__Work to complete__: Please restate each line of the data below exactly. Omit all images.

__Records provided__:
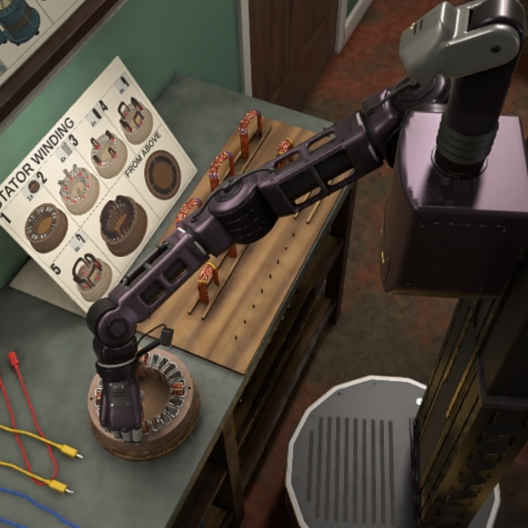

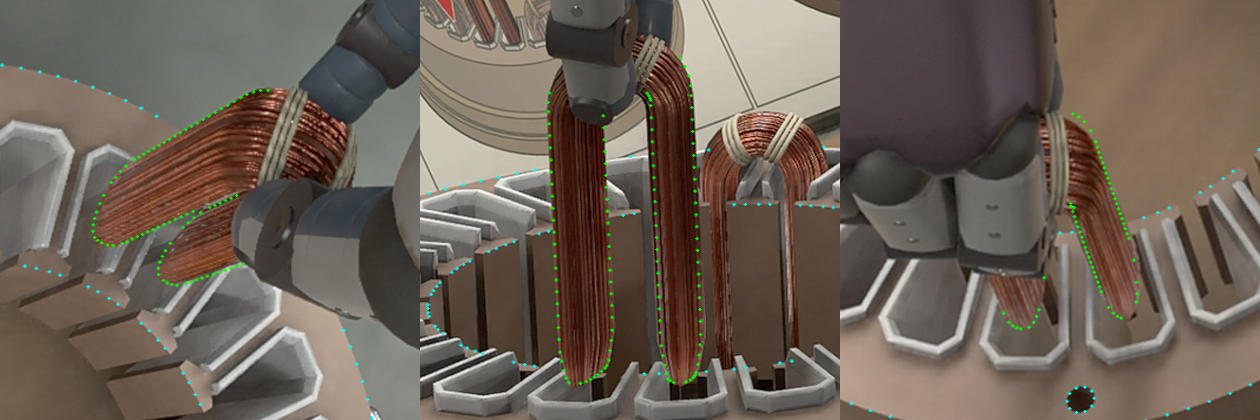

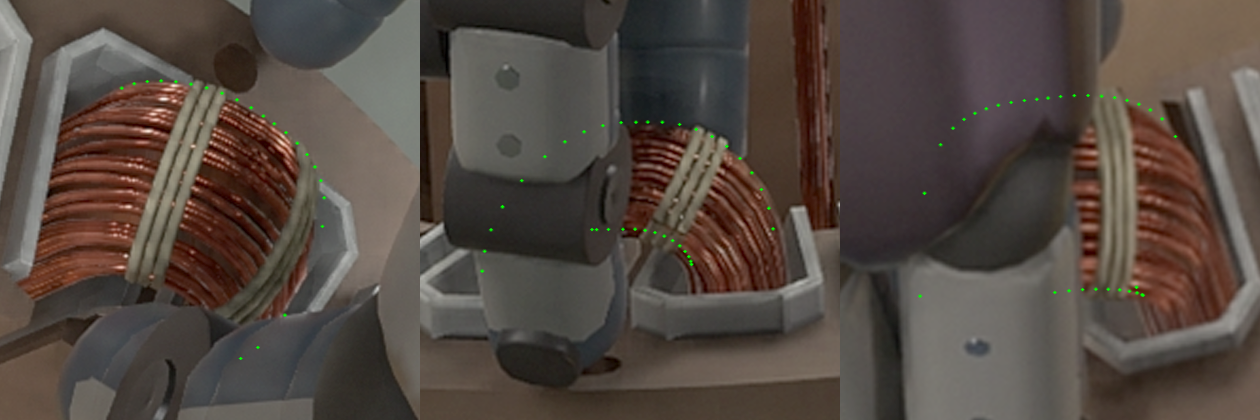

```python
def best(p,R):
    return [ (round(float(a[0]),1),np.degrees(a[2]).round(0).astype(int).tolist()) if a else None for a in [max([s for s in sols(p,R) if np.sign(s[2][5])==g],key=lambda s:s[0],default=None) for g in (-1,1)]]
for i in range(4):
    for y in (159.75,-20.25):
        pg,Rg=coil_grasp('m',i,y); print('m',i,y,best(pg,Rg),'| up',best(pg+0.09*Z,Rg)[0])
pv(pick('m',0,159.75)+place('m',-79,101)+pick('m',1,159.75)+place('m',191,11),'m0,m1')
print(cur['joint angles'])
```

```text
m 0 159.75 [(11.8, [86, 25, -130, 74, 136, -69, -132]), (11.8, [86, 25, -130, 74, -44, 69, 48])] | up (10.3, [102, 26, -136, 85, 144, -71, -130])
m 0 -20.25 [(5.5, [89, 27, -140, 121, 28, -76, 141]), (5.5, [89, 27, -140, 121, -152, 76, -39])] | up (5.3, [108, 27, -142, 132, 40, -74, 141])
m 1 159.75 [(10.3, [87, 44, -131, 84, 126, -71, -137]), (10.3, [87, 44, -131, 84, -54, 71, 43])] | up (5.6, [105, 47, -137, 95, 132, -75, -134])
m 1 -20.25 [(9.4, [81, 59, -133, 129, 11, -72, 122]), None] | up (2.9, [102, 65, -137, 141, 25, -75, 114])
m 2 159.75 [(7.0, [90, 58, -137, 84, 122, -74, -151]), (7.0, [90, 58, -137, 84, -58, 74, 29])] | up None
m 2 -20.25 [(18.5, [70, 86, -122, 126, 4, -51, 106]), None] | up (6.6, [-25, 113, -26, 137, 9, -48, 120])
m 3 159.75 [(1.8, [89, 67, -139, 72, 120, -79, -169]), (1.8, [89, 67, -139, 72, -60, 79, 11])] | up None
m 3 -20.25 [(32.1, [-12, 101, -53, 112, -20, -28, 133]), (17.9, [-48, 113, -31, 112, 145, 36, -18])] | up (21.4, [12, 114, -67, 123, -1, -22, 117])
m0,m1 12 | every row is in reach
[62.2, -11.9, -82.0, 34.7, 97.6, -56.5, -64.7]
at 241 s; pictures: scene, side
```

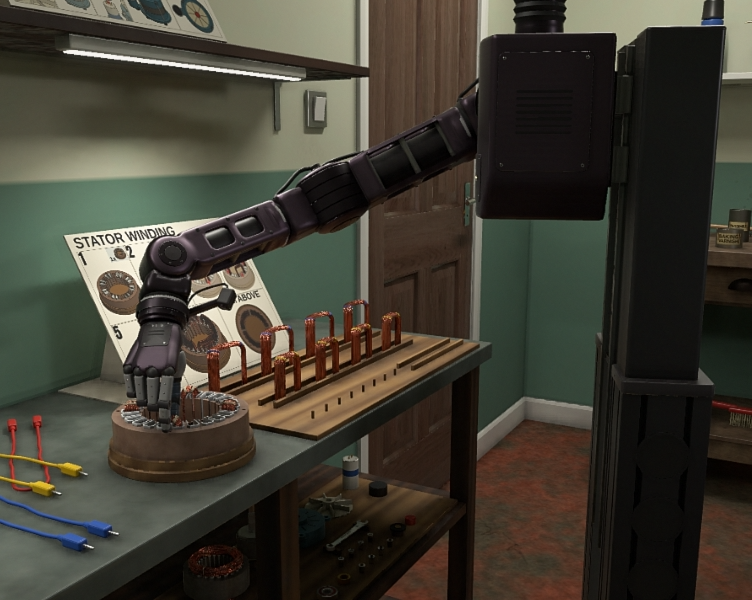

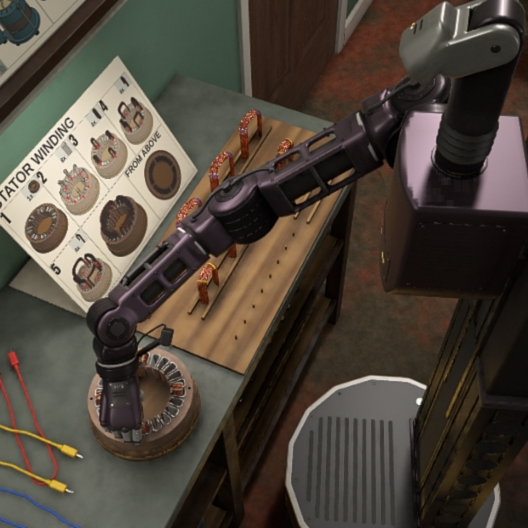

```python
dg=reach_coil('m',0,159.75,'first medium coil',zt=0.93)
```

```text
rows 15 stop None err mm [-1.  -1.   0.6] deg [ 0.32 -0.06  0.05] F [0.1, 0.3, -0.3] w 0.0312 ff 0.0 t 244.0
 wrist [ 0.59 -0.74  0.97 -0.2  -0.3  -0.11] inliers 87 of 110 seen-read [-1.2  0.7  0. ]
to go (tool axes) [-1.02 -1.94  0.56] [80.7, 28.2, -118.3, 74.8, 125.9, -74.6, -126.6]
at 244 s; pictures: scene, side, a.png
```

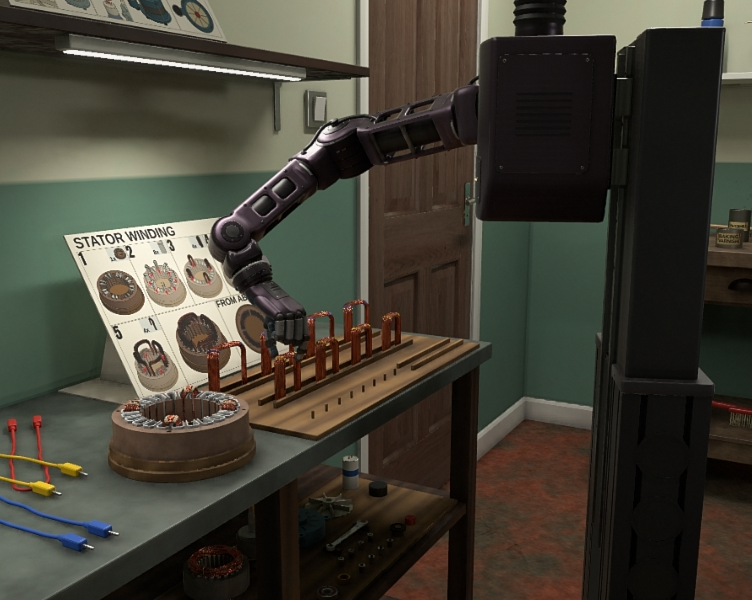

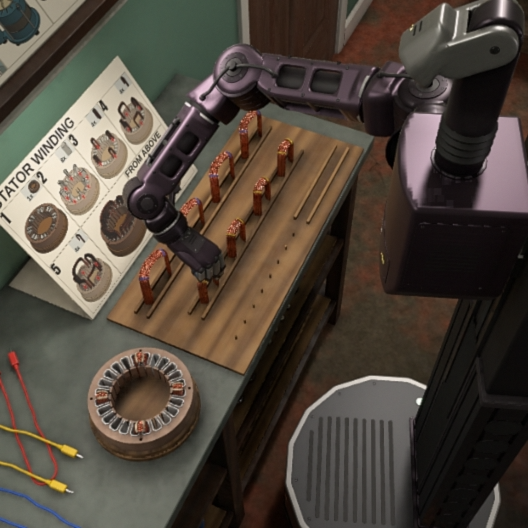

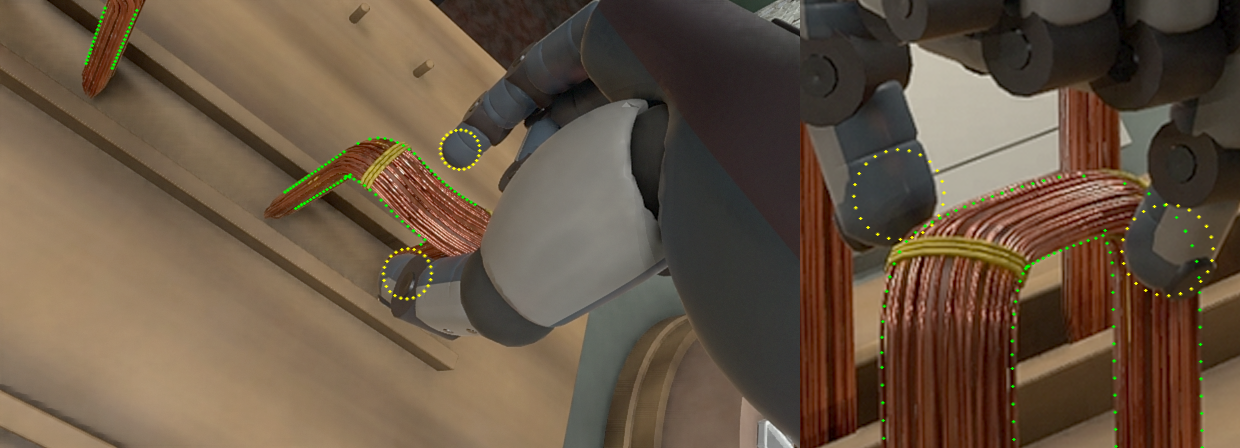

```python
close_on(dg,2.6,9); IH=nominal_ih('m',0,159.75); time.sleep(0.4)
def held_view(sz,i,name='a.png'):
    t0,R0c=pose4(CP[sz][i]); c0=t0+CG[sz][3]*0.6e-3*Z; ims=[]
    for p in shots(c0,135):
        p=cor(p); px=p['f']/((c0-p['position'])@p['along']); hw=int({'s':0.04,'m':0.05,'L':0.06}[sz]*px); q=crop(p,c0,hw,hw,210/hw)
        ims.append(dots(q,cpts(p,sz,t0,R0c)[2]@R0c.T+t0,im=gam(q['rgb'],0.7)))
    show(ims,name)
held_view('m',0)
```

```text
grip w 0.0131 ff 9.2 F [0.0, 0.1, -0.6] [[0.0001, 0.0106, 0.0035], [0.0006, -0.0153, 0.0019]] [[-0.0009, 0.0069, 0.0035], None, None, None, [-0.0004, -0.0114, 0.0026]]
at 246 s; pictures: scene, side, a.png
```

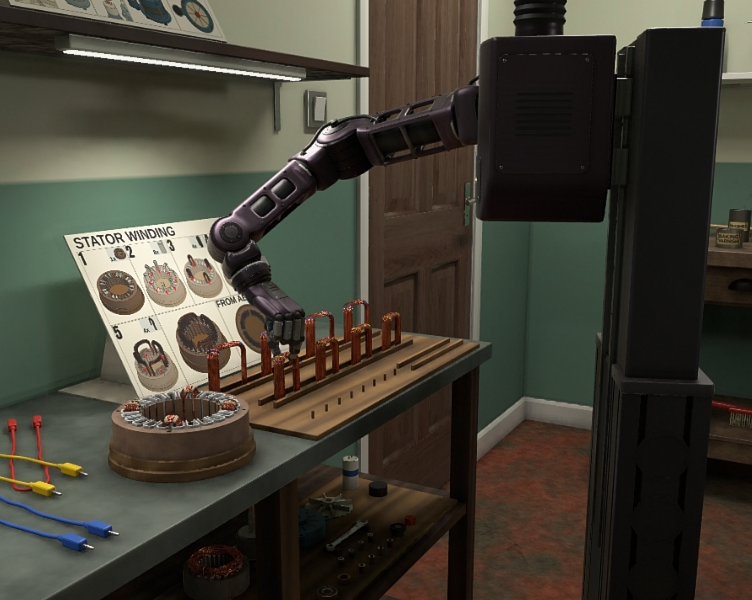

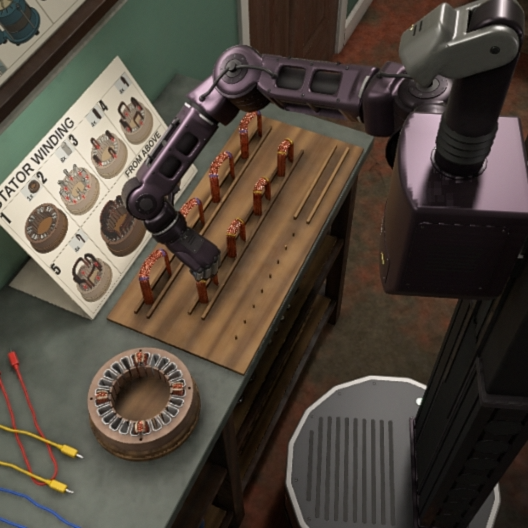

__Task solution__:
```python
def best(p,R):
    return [ (round(float(a[0]),1),np.degrees(a[2]).round(0).astype(int).tolist()) if a else None for a in [max([s for s in sols(p,R) if np.sign(s[2][5])==g],key=lambda s:s[0],default=None) for g in (-1,1)]]
for i in range(4):
    for y in (159.75,-20.25):
        pg,Rg=coil_grasp('m',i,y); print('m',i,y,best(pg,Rg),'| up',best(pg+0.09*Z,Rg)[0])
pv(pick('m',0,159.75)+place('m',-79,101)+pick('m',1,159.75)+place('m',191,11),'m0,m1')
print(cur['joint angles'])
```

```text
m 0 159.75 [(11.8, [86, 25, -130, 74, 136, -69, -132]), (11.8, [86, 25, -130, 74, -44, 69, 48])] | up (10.3, [102, 26, -136, 85, 144, -71, -130])
m 0 -20.25 [(5.5, [89, 27, -140, 121, 28, -76, 141]), (5.5, [89, 27, -140, 121, -152, 76, -39])] | up (5.3, [108, 27, -142, 132, 40, -74, 141])
m 1 159.75 [(10.3, [87, 44, -131, 84, 126, -71, -137]), (10.3, [87, 44, -131, 84, -54, 71, 43])] | up (5.6, [105, 47, -137, 95, 132, -75, -134])
m 1 -20.25 [(9.4, [81, 59, -133, 129, 11, -72, 122]), None] | up (2.9, [102, 65, -137, 141, 25, -75, 114])
m 2 159.75 [(7.0, [90, 58, -137, 84, 122, -74, -151]), (7.0, [90, 58, -137, 84, -58, 74, 29])] | up None
m 2 -20.25 [(18.5, [70, 86, -122, 126, 4, -51, 106]), None] | up (6.6, [-25, 113, -26, 137, 9, -48, 120])
m 3 159.75 [(1.8, [89, 67, -139, 72, 120, -79, -169]), (1.8, [89, 67, -139, 72, -60, 79, 11])] | up None
m 3 -20.25 [(32.1, [-12, 101, -53, 112, -20, -28, 133]), (17.9, [-48, 113, -31, 112, 145, 36, -18])] | up (21.4, [12, 114, -67, 123, -1, -22, 117])
m0,m1 12 | every row is in reach
[62.2, -11.9, -82.0, 34.7, 97.6, -56.5, -64.7]
at 241 s; pictures: scene, side
```



```python
dg=reach_coil('m',0,159.75,'first medium coil',zt=0.93)
```

```text
rows 15 stop None err mm [-1.  -1.   0.6] deg [ 0.32 -0.06  0.05] F [0.1, 0.3, -0.3] w 0.0312 ff 0.0 t 244.0
 wrist [ 0.59 -0.74  0.97 -0.2  -0.3  -0.11] inliers 87 of 110 seen-read [-1.2  0.7  0. ]
to go (tool axes) [-1.02 -1.94  0.56] [80.7, 28.2, -118.3, 74.8, 125.9, -74.6, -126.6]
at 244 s; pictures: scene, side, a.png
```




```python
close_on(dg,2.6,9); IH=nominal_ih('m',0,159.75); time.sleep(0.4)
def held_view(sz,i,name='a.png'):
    t0,R0c=pose4(CP[sz][i]); c0=t0+CG[sz][3]*0.6e-3*Z; ims=[]
    for p in shots(c0,135):
        p=cor(p); px=p['f']/((c0-p['position'])@p['along']); hw=int({'s':0.04,'m':0.05,'L':0.06}[sz]*px); q=crop(p,c0,hw,hw,210/hw)
        ims.append(dots(q,cpts(p,sz,t0,R0c)[2]@R0c.T+t0,im=gam(q['rgb'],0.7)))
    show(ims,name)
held_view('m',0)
```

```text
grip w 0.0131 ff 9.2 F [0.0, 0.1, -0.6] [[0.0001, 0.0106, 0.0035], [0.0006, -0.0153, 0.0019]] [[-0.0009, 0.0069, 0.0035], None, None, None, [-0.0004, -0.0114, 0.0026]]
at 246 s; pictures: scene, side, a.png
```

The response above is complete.